What is seasickness?

Seasickness is a form of motion sickness. It is caused by misinterpreted signals from the inner ear and the brain. The eyes see walls, floors, rooms of the ship and the brain automatically perceives them as stable, basing on its previous experience. However, the balancing portion of the brain perceives motion of the ship, and the two signals make the brain confused.

Seasickness usually only lasts a few days, until the brain becomes adapted to the new environment. Just like motion sickness, seasickness can affect anyone. In fact, ninety percent of all people are bound to feel a little queasy at least once on a ship or during a long car ride. For some people, this is only an occasional and short-lasting occurrence but less fortunate ones suffer from days until the whole trip is ruined.

Symptoms of seasickness

The main symptom of seasickness is nausea, with or without vomiting. A person suffering from seasickness may also feel weak, worn out and sleepy. There are medications, such as Dramamine, that can be very helpful against seasickness but there are also tips and tricks that may prevent it as well.

Prevention of seasickness

Even people who tend to suffer from motion sickness or sea sickness can follow a few advices as to how this unpleasant experience can be avoided. For example, it helps to gaze but not to fix the eyes on the horizon. Looking through a window can also help. It is not recommended to look or stare into objects that are stable, such as floors, walls, furniture and such. The same goes for reading, writing or doing needlework.

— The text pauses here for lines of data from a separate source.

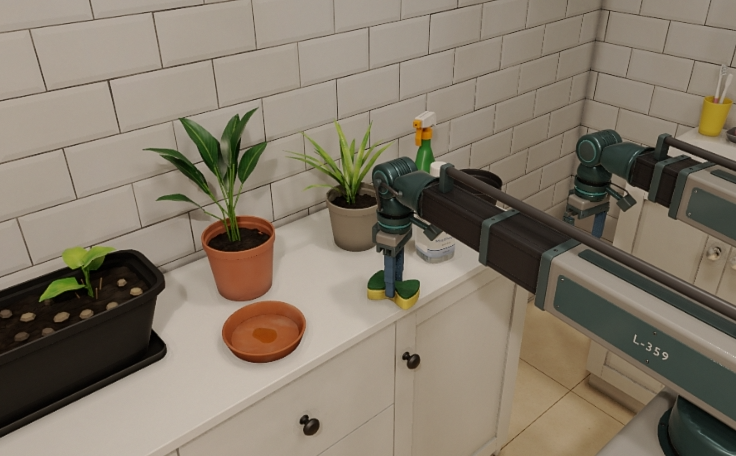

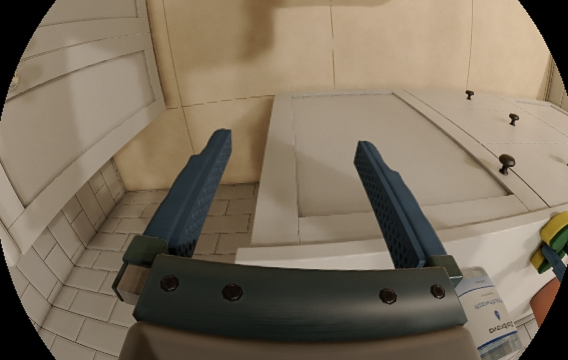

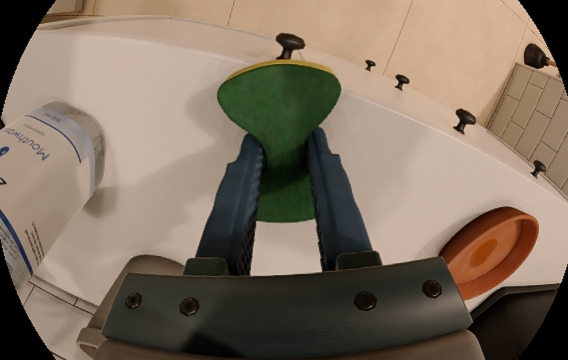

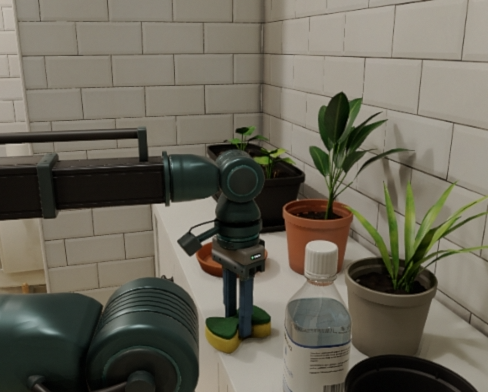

It also helps to keep busy, to walk around, drink plenty of water and take deep breaths of fresh air on the deck. Facing forward and not at the side of the ship is also recommended.

What to eat during travel

During bouts of seasickness it may seem impossible to eat or to keep anything down, but that does not mean a person should be starving. Eating some bland foods, such as dry toast, plain rice and bananas, will soothe the stomach, especially after vomiting. Ginger tea is highly recommended and some people find that carbonated water and soda pops also help.

Persons who have already experienced seasickness on previous travels should choose larges ships that do not rock as much as smaller ones and go on trips in calm waters, such as the Caribbean (except for the hurricane season) or river cruises.